Thanks. Good idea but as the numbers aren’t always in the same place though so that wouldn’t work. For instance, it could be something like Paris Day 1, Paris Day 2, London Day 1, London Day 2 etc.

So you found a solution and it works as you intend? But it breaks when you try to convert to a custom query?

You may use numbering like day 01, day 02 etc.

I’m pretty sure you can’t convert a query that uses arrays and .split into a custom query.

This is what it looks like after converting…

SELECT DISTINCT tbl_albums.album_id, tbl_albums.trip_id, tbl_albums.user_id, tbl_albums.album_name, tbl_albums.album_url, tbl_albums.cloudinary_version, tbl_albums.viewable_id
FROM tbl_albums
LEFT JOIN tbl_album_triptakers ON tbl_album_triptakers.album_id = tbl_albums.album_id LEFT JOIN view_album_tripbits ON view_album_tripbits.album_id = tbl_albums.album_id
WHERE tbl_albums.trip_id = :P1 /* {{$_GET.trip_id}} */ AND tbl_album_triptakers.triptaker_id IN ({{$_GET.triptakers.split(’,’)}}) AND view_album_tripbits.tripbit_id IN ({{$_GET.tripbits.split(’,’)}}) AND view_album_tripbits.category_id IN ({{$_GET.cats.split(’,’)}}) AND view_album_tripbits.country IN ({{$_GET.countries.split(’,’)}}) AND view_album_tripbits.city IN ({{$_GET.cities.split(’,’)}})
ORDER BY tbl_albums.album_name ASC

MySQL can’t use those $_GET values.

Not sure if there’s a way around that?

That would definitely work, however getting users to use that convention would be difficult. Thanks for the idea though.

Assuming an example from your query:

IN ({{$_GET.cities.split(’,’)}})

The .split causes the string $_GET.cities to become an array. You guessed right you can’t spat a JavaScript array into a string.

However, looking at a MySQL IN documentation, we see something like:

SELECT * FROM Customers
WHERE City IN ('Sydney', 'Paris', 'London');

So, how can you convert $_GET.cities into something usable here?

How can you convert 'Sydney,Paris,London' into 'Sydney','Paris','London', so it can be directly injected into the SQL expression?

There are multiple choices here, such as writing a custom formatter, or piecing together some Wappler steps:

Repeat $_GET.cities.split(',')
    Set Value city = {{ "'" + $value + "'" }}
Set Value cities = repeat.flatten('city')

Caution: City names must be filtered to only allow az-AZ-09-space characters, to avoid a SQL Injection security vulnerability.

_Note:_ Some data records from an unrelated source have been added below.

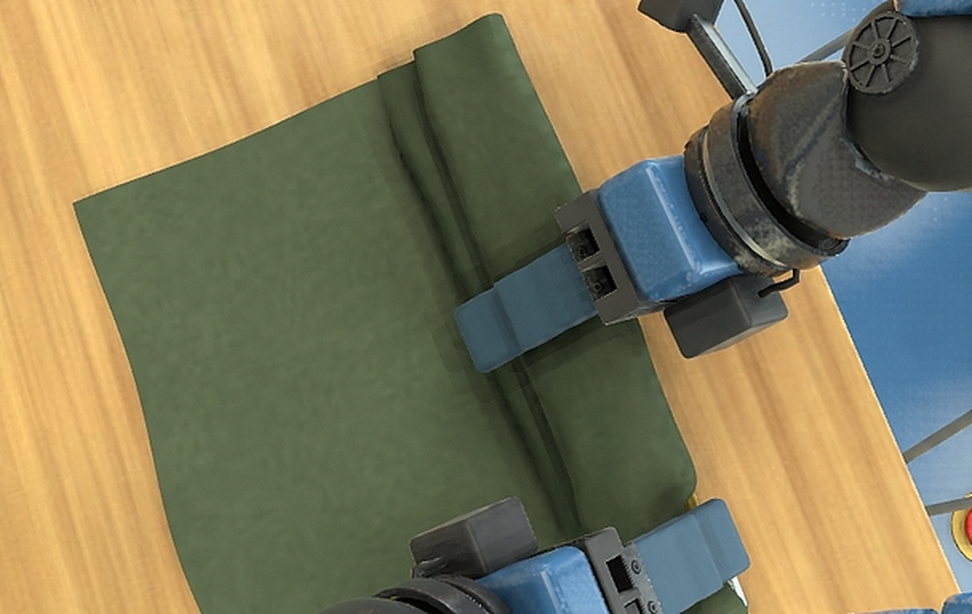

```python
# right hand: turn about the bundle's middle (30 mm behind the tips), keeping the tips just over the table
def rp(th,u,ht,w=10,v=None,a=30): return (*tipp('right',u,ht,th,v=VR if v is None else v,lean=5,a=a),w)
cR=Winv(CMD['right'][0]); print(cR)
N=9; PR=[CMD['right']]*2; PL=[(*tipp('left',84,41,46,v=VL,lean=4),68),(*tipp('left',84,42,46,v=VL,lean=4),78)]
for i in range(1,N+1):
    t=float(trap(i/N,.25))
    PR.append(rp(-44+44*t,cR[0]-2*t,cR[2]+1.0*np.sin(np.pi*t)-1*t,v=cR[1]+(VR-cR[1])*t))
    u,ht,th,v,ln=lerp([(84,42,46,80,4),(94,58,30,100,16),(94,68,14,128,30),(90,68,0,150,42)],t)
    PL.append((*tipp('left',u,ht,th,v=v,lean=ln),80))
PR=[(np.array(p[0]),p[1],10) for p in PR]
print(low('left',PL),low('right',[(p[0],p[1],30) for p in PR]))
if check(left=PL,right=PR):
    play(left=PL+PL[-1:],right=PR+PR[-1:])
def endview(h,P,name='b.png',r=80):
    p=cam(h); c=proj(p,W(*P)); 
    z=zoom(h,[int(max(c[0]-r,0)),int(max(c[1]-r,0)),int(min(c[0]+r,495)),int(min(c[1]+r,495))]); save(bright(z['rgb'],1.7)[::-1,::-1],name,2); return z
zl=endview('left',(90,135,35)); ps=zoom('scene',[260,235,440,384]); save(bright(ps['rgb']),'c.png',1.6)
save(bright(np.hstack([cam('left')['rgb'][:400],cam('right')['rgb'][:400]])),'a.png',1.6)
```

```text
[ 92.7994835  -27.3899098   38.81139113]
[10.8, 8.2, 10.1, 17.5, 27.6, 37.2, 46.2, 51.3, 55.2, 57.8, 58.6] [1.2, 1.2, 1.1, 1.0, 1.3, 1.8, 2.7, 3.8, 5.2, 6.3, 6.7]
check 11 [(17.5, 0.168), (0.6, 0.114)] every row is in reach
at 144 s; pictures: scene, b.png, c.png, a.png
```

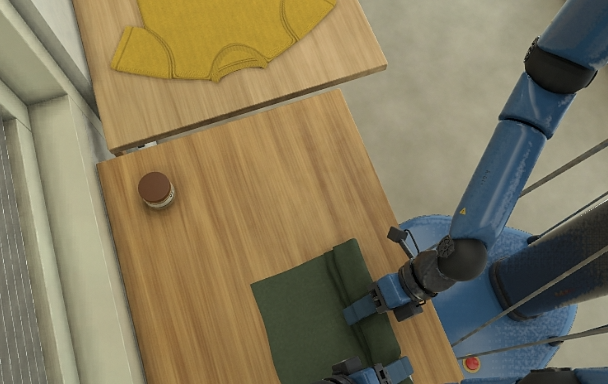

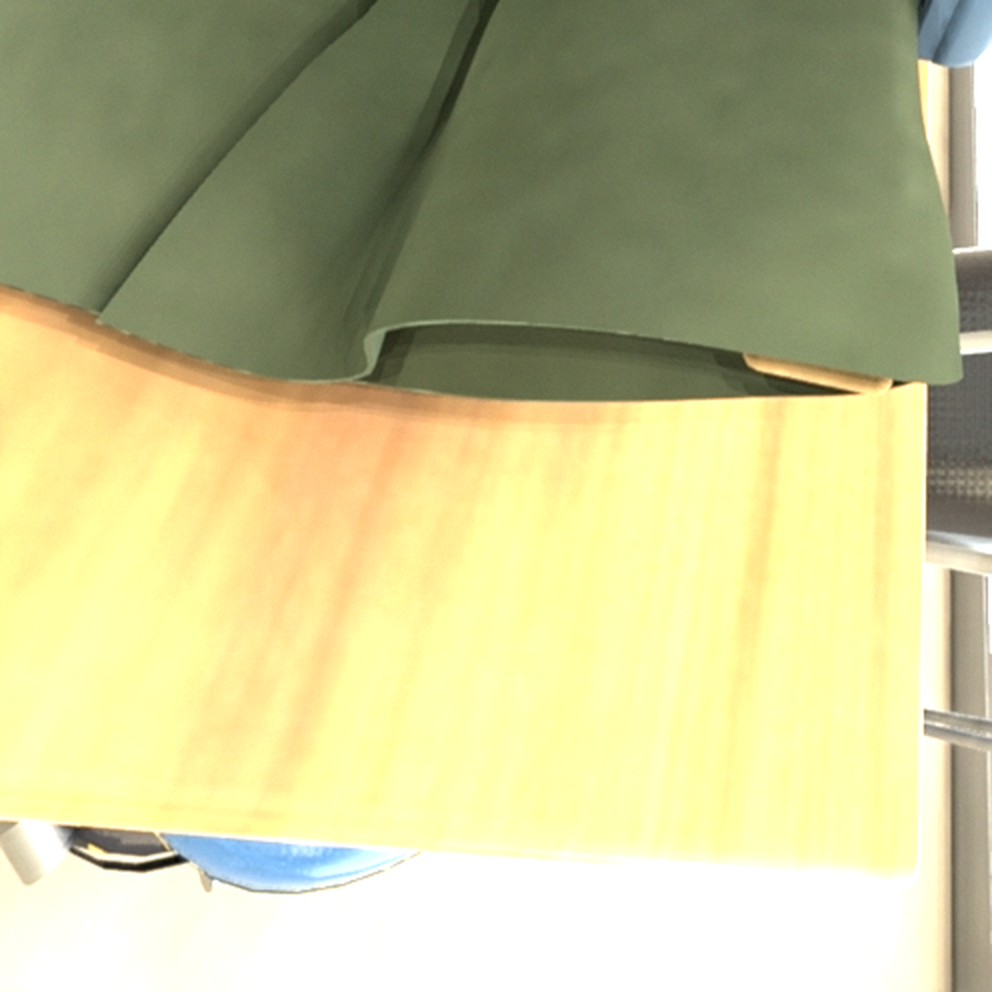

Thanks for that. I’ll give it a go.

LOL! I should have given more thought to how the solution I thought would work works because it really only works if the field has all the same length, except for the number. So it works for

Day 1
Day 2
Day 3

Day 10

But not for
Paris Day 1
Paris Day 2
London Day 1
London Day 2

London Day 10

In any case, I have found a fairly nice solution using FIND_IN_SET for the issue of arrays in custom SQL which might be handy for others going forward.

SELECT DISTINCT tbl_albums.album_id, tbl_albums.trip_id, tbl_albums.user_id, tbl_albums.album_name, tbl_albums.album_url, tbl_albums.cloudinary_version, tbl_albums.viewable_id
FROM tbl_albums
LEFT JOIN tbl_album_triptakers ON tbl_album_triptakers.album_id = tbl_albums.album_id LEFT JOIN view_album_tripbits ON view_album_tripbits.album_id = tbl_albums.album_id
WHERE tbl_albums.trip_id = :P1
AND IF(:P2, FIND_IN_SET(:P2, tbl_album_triptakers.triptaker_id), 1=1)
AND IF(:P3, FIND_IN_SET(:P3, view_album_tripbits.tripbit_id), 1=1)
AND IF(:P4, FIND_IN_SET(:P4, view_album_tripbits.category_id), 1=1)
AND IF(:P5, FIND_IN_SET(:P5, view_album_tripbits.country), 1=1)
AND IF(:P6, FIND_IN_SET(:P6, view_album_tripbits.city), 1=1)
ORDER BY LENGTH(tbl_albums.album_name), tbl_albums.album_name

I could probably write a custom formatter for that, but it would be nice if that was included in Wappler as it would save using .split(’,’) which I’ve always found a bit inelegant and not intuitive.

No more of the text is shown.